On Windows 11, Microsoft notes that some printer-sharing setups rely on SMB guest access, which is off by default on newer builds. If your share depends on guest access, switch to a real username and password instead of forcing guest mode. It’s cleaner and it avoids opening a wider door on the network.
Workarounds That Avoid Registry Changes
Sometimes you don’t want to change the host RPC setting, or you can’t. In that case, you can still get printing back by changing the way the client connects. The goal is to avoid the exact remote spooler path that triggers the stricter RPC requirement.
Install The Shared Printer As A Local Printer With A Local Port
- Open Classic Control Panel — Run control, then open Devices and Printers.
- Add A Printer Manually — Choose Add a printer, then pick “The printer that I want isn’t listed.”
- Select Local Printer — Choose “Add a local printer or network printer with manual settings.”
- Create A Local Port — Select “Create a new port,” pick Local Port, then enter \\HOSTNAME\PrinterShare.
- Choose The Driver — Select the correct model driver, then finish the wizard.
This method often works because the client treats the connection as a local port mapped to a UNC path. It can be a lifesaver on mixed networks with older printer drivers.
Switch To A Direct TCP/IP Port If The Printer Has Ethernet Or Wi-Fi
- Find The Printer IP — Print a network status page or check your router’s device list.
- Add A TCP/IP Printer — Add a printer by IP and let Windows create a Standard TCP/IP Port.
- Turn Off Sharing On The Host — If everyone prints direct to the device, the host share becomes optional.
Direct TCP/IP printing avoids the shared-spooler path. It can also reduce random “offline” states caused by a sleeping host PC.

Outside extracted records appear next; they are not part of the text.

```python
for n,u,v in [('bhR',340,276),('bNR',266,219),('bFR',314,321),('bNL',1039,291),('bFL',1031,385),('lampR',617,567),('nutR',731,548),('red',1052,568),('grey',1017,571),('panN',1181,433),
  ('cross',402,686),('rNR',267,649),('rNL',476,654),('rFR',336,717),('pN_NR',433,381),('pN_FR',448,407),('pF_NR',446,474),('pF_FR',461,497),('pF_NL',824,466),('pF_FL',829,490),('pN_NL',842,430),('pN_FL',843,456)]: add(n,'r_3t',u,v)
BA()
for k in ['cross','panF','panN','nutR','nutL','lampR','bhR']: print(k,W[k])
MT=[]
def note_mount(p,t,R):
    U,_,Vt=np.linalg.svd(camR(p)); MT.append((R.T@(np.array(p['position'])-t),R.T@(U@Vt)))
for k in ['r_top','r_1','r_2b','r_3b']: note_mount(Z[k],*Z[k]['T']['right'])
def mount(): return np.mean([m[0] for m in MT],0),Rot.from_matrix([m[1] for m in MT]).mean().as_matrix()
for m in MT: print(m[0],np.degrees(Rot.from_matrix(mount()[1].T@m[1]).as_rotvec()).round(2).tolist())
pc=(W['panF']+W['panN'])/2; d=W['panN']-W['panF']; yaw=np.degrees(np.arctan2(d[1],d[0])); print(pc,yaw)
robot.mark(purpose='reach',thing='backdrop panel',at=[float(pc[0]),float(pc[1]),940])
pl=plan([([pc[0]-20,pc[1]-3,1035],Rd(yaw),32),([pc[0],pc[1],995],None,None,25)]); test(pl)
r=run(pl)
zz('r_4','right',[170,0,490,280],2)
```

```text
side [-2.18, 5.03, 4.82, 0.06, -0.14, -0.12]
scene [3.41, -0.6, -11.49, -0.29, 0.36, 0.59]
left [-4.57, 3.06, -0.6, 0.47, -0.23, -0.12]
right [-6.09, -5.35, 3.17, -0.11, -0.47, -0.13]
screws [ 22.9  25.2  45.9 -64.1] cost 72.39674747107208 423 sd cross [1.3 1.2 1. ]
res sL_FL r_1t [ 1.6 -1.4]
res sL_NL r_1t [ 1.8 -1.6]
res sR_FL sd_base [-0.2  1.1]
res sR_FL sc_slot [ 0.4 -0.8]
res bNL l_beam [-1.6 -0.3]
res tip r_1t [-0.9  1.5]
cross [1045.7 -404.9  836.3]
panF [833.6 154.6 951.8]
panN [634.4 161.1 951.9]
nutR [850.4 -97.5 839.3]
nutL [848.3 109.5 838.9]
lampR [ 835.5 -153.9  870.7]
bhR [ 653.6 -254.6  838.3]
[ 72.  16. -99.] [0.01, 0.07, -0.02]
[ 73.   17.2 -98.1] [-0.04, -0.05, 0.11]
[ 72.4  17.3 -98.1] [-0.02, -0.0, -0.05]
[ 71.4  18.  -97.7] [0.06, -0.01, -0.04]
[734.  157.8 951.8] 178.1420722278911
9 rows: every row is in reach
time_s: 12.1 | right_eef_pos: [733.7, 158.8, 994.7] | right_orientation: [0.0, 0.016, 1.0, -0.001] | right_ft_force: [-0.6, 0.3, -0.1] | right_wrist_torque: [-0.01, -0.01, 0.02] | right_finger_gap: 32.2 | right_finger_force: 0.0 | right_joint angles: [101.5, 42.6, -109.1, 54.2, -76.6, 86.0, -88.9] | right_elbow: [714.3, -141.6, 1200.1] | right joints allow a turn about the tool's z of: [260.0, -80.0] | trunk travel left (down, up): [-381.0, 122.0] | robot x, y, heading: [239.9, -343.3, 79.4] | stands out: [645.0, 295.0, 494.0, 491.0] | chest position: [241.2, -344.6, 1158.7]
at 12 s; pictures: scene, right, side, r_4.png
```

Prevent The Error From Coming Back After Updates
Once you get printing working, lock in a stable setup so the next patch cycle doesn’t bring the same surprise. The exact right approach depends on whether the printer is shared from a personal PC, from a small office PC that stays on all day, or from a dedicated print server.
Keep All PCs On Similar Patch Levels
- Update The Host First — Patch the host, confirm printing, then patch the clients.
- Align Windows Versions — If one PC is far behind, bring it up to date before you chase printer tweaks.
- Re-test After Major Updates — After a feature update, re-add the printer if the driver stack changes.
Prefer A Print Server When Many PCs Share One Device
- Use A Dedicated Host — A small always-on PC or mini server keeps sharing stable and avoids sleep issues.
- Limit Driver Changes — Pick one driver package and stick with it across all clients.
- Document Your Setting — Write down whether RpcAuthnLevelPrivacyEnabled is set, so you can reapply it after reinstalls.
If you changed the host registry to fix this, revisit it later and test whether newer updates let you set it back to 1 without breaking printing. That gives you the stricter RPC behavior while keeping compatibility.
When you’re chasing a stubborn loop, note the pattern: if the printer fails only when added as a shared device, the shared path is the trigger. If it fails only on print, spooler or driver is the likely culprit. That mental model makes troubleshooting faster the next time the same office printer acts up.
For Microsoft’s latest guidance on print RPC changes and the related registry value, see the Microsoft article on managing deployment of printer RPC binding changes for CVE-2021-1678 and the Windows 11 RPC connection updates for print.